Die Live-Übertragung einer dreistündigen Masturbationssession deutscher Medienvertreter braucht wirklich kein Schwein.

In jedem Fall sollte man sich überlegen, inwiefern es sinnvoll ist, inmitten von gegenseitiger medialer Lobhudelei Menschen auszuzeichnen, die zwischenmenschlich echte Leistungen erbringen. Wie die Krankenschwester Waltraud Hubert, die mit dementen Kindern arbeitet und von Florian Silbereisen den Bambi als "Stille Heldin" bekommt. Vor allem, wenn auf ihre wirklich emotionale Rede ein liebloser Auftritt von Rita Ora folgt. Anschließend gibt es noch einen Bambi für Joachim Gauck ("Millennium"), Monika Gruber ("Comedy", weil sie "wenn es drauf ankommt, auch wie ein Mann sein kann"), Kai Pflaume ("Publikums-Bambi"), Tom Jones ("Legende") und Wladimir Klitschko ("Sport"). Und auch wenn es mich enttäuscht, dass in der Videozusammenfassung von Klitschkos bisheriger Karriere zu keinem Zeitpunkt erwähnt wird, dass er mal Werbung für Milchschnitte gemacht hat, bin ich zufrieden. Denn die Veranstaltung ist vorbei. Endlich.

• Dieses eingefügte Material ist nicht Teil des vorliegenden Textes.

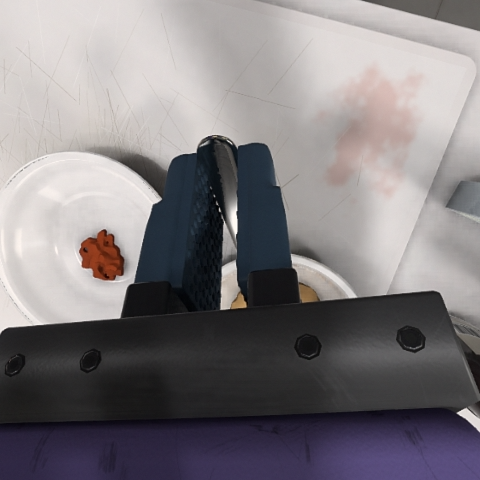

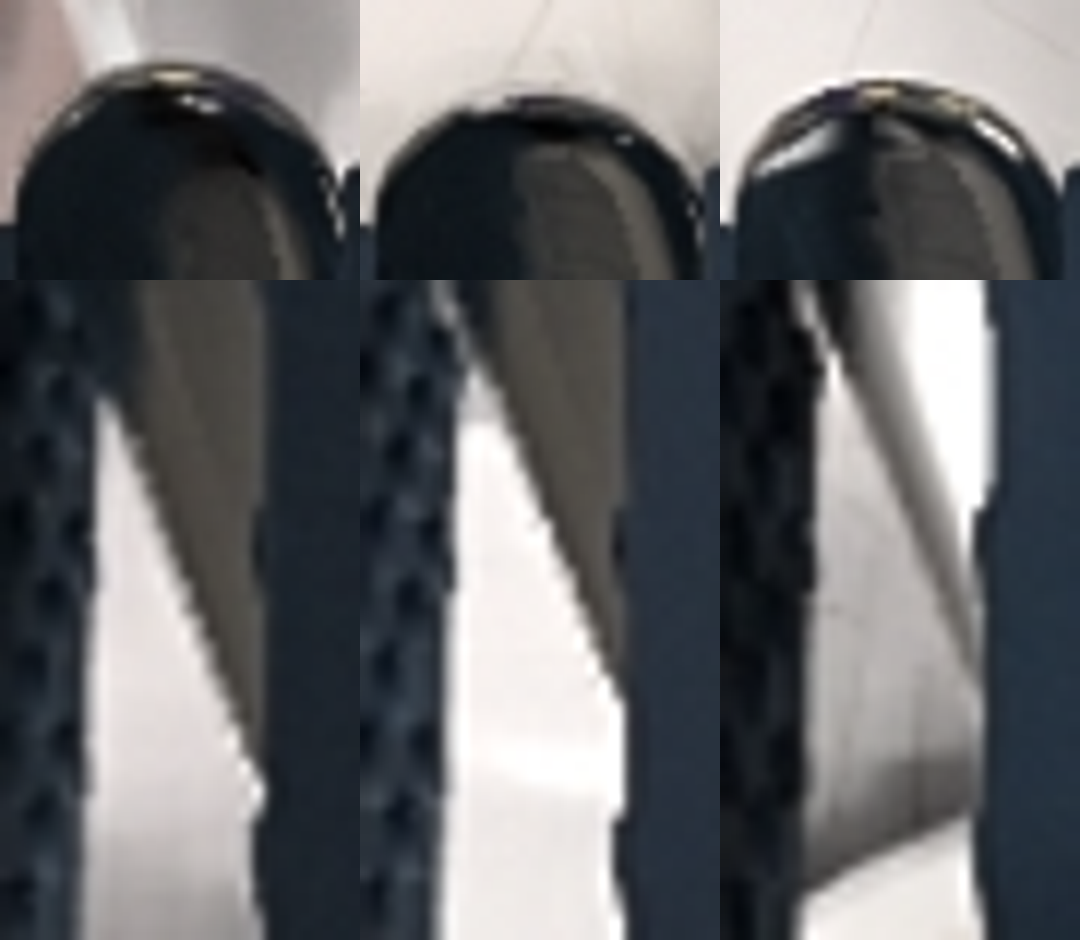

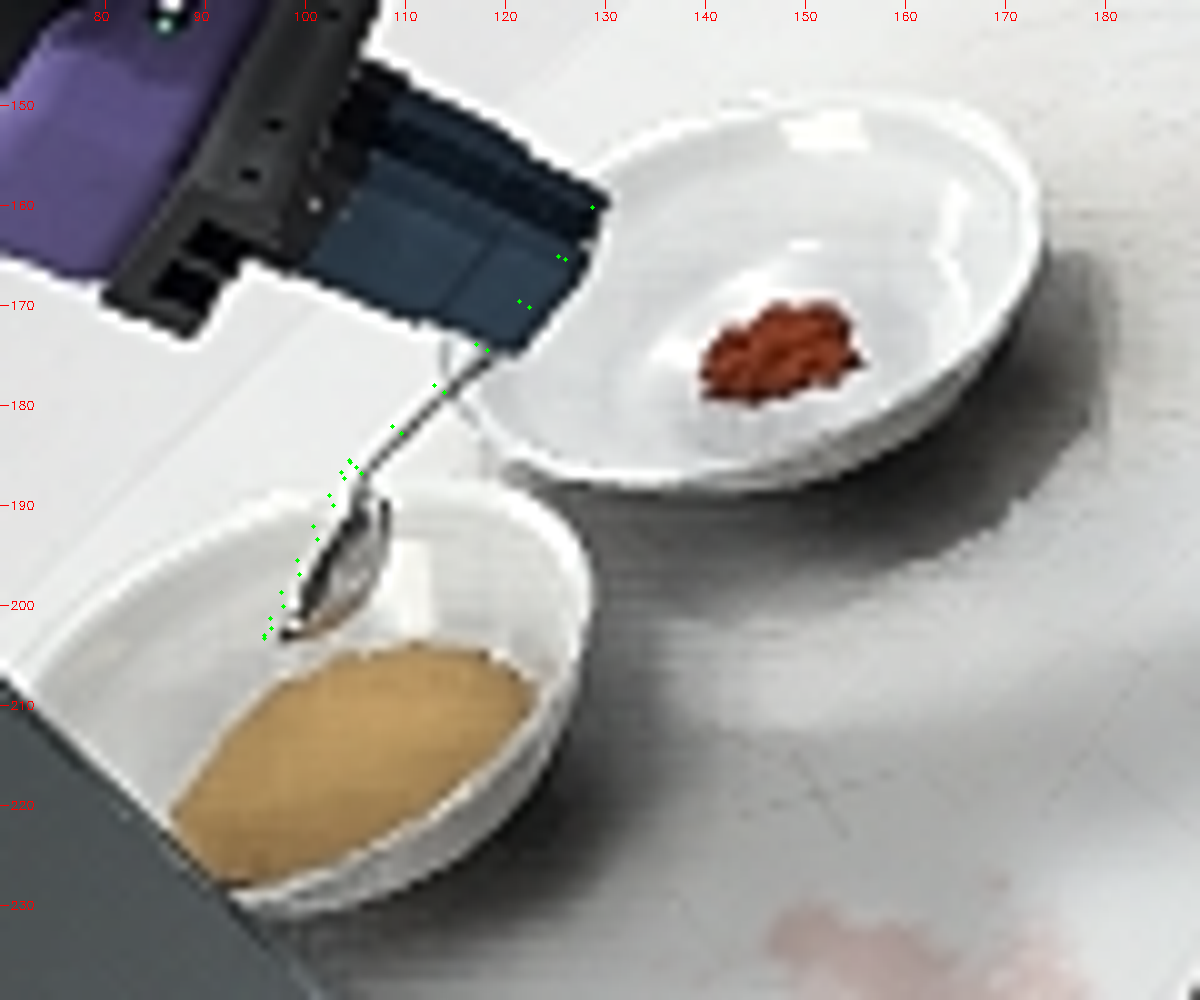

Was bleibt vom Bambi? Die Erkenntnis, dass es da draußen viele tolle Menschen gibt, die Unglaubliches leisten und von denen wir nur dann etwas wissen, wenn sie von Schlagerstars auf die Bühne gezerrt werden. Und die Gewissheit: Allem voran ist der Bambi eine Veranstaltung, die hochrangigen Vertretern der deutschen Medienbranche das gute Gefühl geben soll, dass man irgendwie wichtig ist. Vielleicht bin ich nicht die Zielgruppe. Vielleicht erwarte ich von einer Branche, die so wahnsinnige Angst davor zu haben scheint, irgendwo mal Kante zu zeigen, einfach zu viel. Aber: Die Live-Übertragung einer dreistündigen Masturbationssession deutscher Medienvertreter braucht wirklich kein Schwein. An ein Selfie mit gequält lächelnden Hollywood-Stars kommt man bestimmt auch anders.